With Arnos, you would register (via its REST interface) all the endpoints your app is using. Then your app sends all the SPARQL queries to Arnos directly. Arnos in turn issues the queries over all of the endpoints registered with your project and collates the results before returning them to your application.
Why use Arnos?
- Abstraction. Arnos provides another layer of abstraction between your application and the data sources your application is using. This allows a level of flexibility to change datasources without needing any modification to your code.
- Simplification. If your application is relying on data sets in different locations, Arnos will merge the results from all endpoints before returning the data to your app.
- Consistent communication.

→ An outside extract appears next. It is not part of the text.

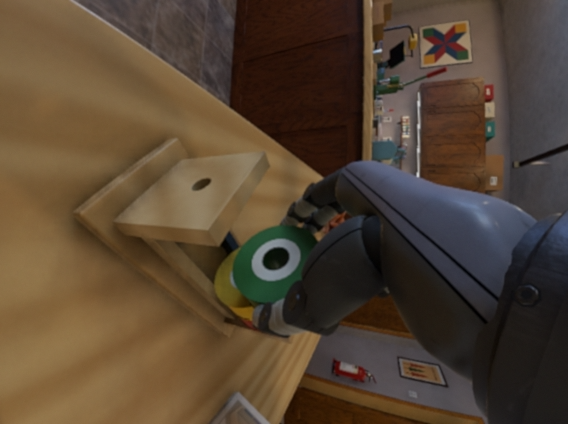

Arnos forces all communication to be done via SPARQL over HTTP. Depending on your personal view, this might be a good thing or a headache.
- Consistent presentation. You could use Arnos to present a set of endpoints used within your organisation via a single server.
- Caching. Arnos provides a handy caching layer. If your application routinely sends the same SPARQL queries over and over again, Arnos will significantly reduce the communication overheads and processing needed on your backend endpoints.
- Security. While not an important feature, using Arnos allows you to be more restrictive over access to endpoints.
Issues
Arnos is not a solution to all your sparql-querying needs.
- Authentication. At the moment Arnos doesn't handle authentication or authorisation between your apps and the data. It is up to your application to keep track of these issues and make sure the right people see the right information. There are plans to integrate something like OAuth into Arnos which can solve some of these issues. Alternatively using named graphs or distinct endpoints in your application can make the process of handling authorisation much easier.
- Federated queries. Arnos does not provide a true solution for federated sparql querying. It uses a simplistic approach whereby incoming queries are reissued to each endpoint and results are merged together before returning to the client. Please be aware, joins between endpoints are not supported and neither are OFFSET or LIMIT always guaranteed to be preserved.
Development
Arnos is a Java Maven project built using Spring, Jena and supports SPARQL 1.0 and ARQ's count extension. We have extensive test coverage and use a continuous integration server (Hudson) for internal deployment.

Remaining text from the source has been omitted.